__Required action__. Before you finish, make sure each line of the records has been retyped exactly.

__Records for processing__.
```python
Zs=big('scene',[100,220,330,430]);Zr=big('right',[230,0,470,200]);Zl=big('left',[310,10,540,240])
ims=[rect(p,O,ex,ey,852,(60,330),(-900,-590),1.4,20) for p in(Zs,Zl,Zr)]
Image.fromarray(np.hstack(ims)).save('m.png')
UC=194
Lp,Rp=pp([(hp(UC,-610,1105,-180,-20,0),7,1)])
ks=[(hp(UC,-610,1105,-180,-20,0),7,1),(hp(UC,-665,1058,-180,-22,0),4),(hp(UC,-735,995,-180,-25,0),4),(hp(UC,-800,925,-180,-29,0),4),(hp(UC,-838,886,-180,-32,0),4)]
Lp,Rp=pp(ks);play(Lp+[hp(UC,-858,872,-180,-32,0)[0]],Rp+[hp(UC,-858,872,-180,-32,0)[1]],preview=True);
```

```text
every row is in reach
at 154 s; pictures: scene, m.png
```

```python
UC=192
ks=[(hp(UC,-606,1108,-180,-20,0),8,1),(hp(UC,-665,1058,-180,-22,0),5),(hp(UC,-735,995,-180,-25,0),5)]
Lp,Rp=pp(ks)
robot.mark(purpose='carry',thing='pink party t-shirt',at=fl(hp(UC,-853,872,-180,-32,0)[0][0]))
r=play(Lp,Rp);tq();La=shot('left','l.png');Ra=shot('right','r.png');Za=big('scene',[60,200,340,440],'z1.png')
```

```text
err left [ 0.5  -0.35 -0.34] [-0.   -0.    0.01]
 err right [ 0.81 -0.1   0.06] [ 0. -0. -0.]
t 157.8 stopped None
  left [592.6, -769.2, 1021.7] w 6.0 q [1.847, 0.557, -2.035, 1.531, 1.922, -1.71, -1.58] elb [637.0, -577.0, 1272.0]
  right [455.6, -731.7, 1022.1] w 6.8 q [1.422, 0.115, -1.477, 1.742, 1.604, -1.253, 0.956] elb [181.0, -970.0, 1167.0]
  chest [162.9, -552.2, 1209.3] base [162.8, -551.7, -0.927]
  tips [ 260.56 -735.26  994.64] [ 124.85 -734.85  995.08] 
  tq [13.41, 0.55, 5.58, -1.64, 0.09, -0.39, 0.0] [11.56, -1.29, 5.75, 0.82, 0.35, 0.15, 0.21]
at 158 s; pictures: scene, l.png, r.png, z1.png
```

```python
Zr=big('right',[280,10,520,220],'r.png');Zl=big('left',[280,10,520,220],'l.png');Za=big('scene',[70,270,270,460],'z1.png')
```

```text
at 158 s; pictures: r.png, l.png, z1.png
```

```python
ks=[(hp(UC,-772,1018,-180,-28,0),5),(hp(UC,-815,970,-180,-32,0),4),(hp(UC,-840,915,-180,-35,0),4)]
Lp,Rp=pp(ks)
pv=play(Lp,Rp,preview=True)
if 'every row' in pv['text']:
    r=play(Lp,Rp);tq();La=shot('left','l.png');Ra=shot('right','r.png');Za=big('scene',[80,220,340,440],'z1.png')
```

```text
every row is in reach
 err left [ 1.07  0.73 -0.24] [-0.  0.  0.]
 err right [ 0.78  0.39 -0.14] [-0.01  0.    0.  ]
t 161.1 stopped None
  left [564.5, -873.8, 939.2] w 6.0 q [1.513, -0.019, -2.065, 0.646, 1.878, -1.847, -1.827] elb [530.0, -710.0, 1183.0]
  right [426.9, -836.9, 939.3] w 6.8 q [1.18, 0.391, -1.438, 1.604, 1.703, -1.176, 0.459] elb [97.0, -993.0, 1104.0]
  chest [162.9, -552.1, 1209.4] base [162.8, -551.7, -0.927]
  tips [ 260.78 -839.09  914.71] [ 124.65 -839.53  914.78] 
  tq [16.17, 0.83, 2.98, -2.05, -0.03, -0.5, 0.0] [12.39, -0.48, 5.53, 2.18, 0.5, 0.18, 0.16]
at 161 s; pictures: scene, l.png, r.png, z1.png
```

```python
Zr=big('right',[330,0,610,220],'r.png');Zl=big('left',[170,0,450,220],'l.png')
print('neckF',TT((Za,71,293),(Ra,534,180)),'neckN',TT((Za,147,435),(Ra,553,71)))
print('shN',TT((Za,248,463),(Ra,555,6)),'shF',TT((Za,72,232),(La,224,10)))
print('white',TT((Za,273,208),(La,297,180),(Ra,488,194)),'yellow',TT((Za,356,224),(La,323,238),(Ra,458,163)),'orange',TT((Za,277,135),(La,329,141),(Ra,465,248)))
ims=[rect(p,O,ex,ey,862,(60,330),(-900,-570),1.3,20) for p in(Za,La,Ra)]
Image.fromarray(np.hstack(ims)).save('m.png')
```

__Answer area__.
```python
Zs=big('scene',[100,220,330,430]);Zr=big('right',[230,0,470,200]);Zl=big('left',[310,10,540,240])
ims=[rect(p,O,ex,ey,852,(60,330),(-900,-590),1.4,20) for p in(Zs,Zl,Zr)]
Image.fromarray(np.hstack(ims)).save('m.png')
UC=194
Lp,Rp=pp([(hp(UC,-610,1105,-180,-20,0),7,1)])
ks=[(hp(UC,-610,1105,-180,-20,0),7,1),(hp(UC,-665,1058,-180,-22,0),4),(hp(UC,-735,995,-180,-25,0),4),(hp(UC,-800,925,-180,-29,0),4),(hp(UC,-838,886,-180,-32,0),4)]
Lp,Rp=pp(ks);play(Lp+[hp(UC,-858,872,-180,-32,0)[0]],Rp+[hp(UC,-858,872,-180,-32,0)[1]],preview=True);
```

```text
every row is in reach
at 154 s; pictures: scene, m.png
```

```python
UC=192
ks=[(hp(UC,-606,1108,-180,-20,0),8,1),(hp(UC,-665,1058,-180,-22,0),5),(hp(UC,-735,995,-180,-25,0),5)]
Lp,Rp=pp(ks)
robot.mark(purpose='carry',thing='pink party t-shirt',at=fl(hp(UC,-853,872,-180,-32,0)[0][0]))
r=play(Lp,Rp);tq();La=shot('left','l.png');Ra=shot('right','r.png');Za=big('scene',[60,200,340,440],'z1.png')
```

```text
err left [ 0.5  -0.35 -0.34] [-0.   -0.    0.01]
 err right [ 0.81 -0.1   0.06] [ 0. -0. -0.]
t 157.8 stopped None
  left [592.6, -769.2, 1021.7] w 6.0 q [1.847, 0.557, -2.035, 1.531, 1.922, -1.71, -1.58] elb [637.0, -577.0, 1272.0]
  right [455.6, -731.7, 1022.1] w 6.8 q [1.422, 0.115, -1.477, 1.742, 1.604, -1.253, 0.956] elb [181.0, -970.0, 1167.0]
  chest [162.9, -552.2, 1209.3] base [162.8, -551.7, -0.927]
  tips [ 260.56 -735.26  994.64] [ 124.85 -734.85  995.08] 
  tq [13.41, 0.55, 5.58, -1.64, 0.09, -0.39, 0.0] [11.56, -1.29, 5.75, 0.82, 0.35, 0.15, 0.21]
at 158 s; pictures: scene, l.png, r.png, z1.png
```

```python
Zr=big('right',[280,10,520,220],'r.png');Zl=big('left',[280,10,520,220],'l.png');Za=big('scene',[70,270,270,460],'z1.png')
```

```text
at 158 s; pictures: r.png, l.png, z1.png
```

```python
ks=[(hp(UC,-772,1018,-180,-28,0),5),(hp(UC,-815,970,-180,-32,0),4),(hp(UC,-840,915,-180,-35,0),4)]
Lp,Rp=pp(ks)
pv=play(Lp,Rp,preview=True)
if 'every row' in pv['text']:
    r=play(Lp,Rp);tq();La=shot('left','l.png');Ra=shot('right','r.png');Za=big('scene',[80,220,340,440],'z1.png')
```

```text
every row is in reach
 err left [ 1.07  0.73 -0.24] [-0.  0.  0.]
 err right [ 0.78  0.39 -0.14] [-0.01  0.    0.  ]
t 161.1 stopped None
  left [564.5, -873.8, 939.2] w 6.0 q [1.513, -0.019, -2.065, 0.646, 1.878, -1.847, -1.827] elb [530.0, -710.0, 1183.0]
  right [426.9, -836.9, 939.3] w 6.8 q [1.18, 0.391, -1.438, 1.604, 1.703, -1.176, 0.459] elb [97.0, -993.0, 1104.0]
  chest [162.9, -552.1, 1209.4] base [162.8, -551.7, -0.927]
  tips [ 260.78 -839.09  914.71] [ 124.65 -839.53  914.78] 
  tq [16.17, 0.83, 2.98, -2.05, -0.03, -0.5, 0.0] [12.39, -0.48, 5.53, 2.18, 0.5, 0.18, 0.16]
at 161 s; pictures: scene, l.png, r.png, z1.png
```

```python
Zr=big('right',[330,0,610,220],'r.png');Zl=big('left',[170,0,450,220],'l.png')
print('neckF',TT((Za,71,293),(Ra,534,180)),'neckN',TT((Za,147,435),(Ra,553,71)))
print('shN',TT((Za,248,463),(Ra,555,6)),'shF',TT((Za,72,232),(La,224,10)))
print('white',TT((Za,273,208),(La,297,180),(Ra,488,194)),'yellow',TT((Za,356,224),(La,323,238),(Ra,458,163)),'orange',TT((Za,277,135),(La,329,141),(Ra,465,248)))
ims=[rect(p,O,ex,ey,862,(60,330),(-900,-570),1.3,20) for p in(Za,La,Ra)]
Image.fromarray(np.hstack(ims)).save('m.png')
```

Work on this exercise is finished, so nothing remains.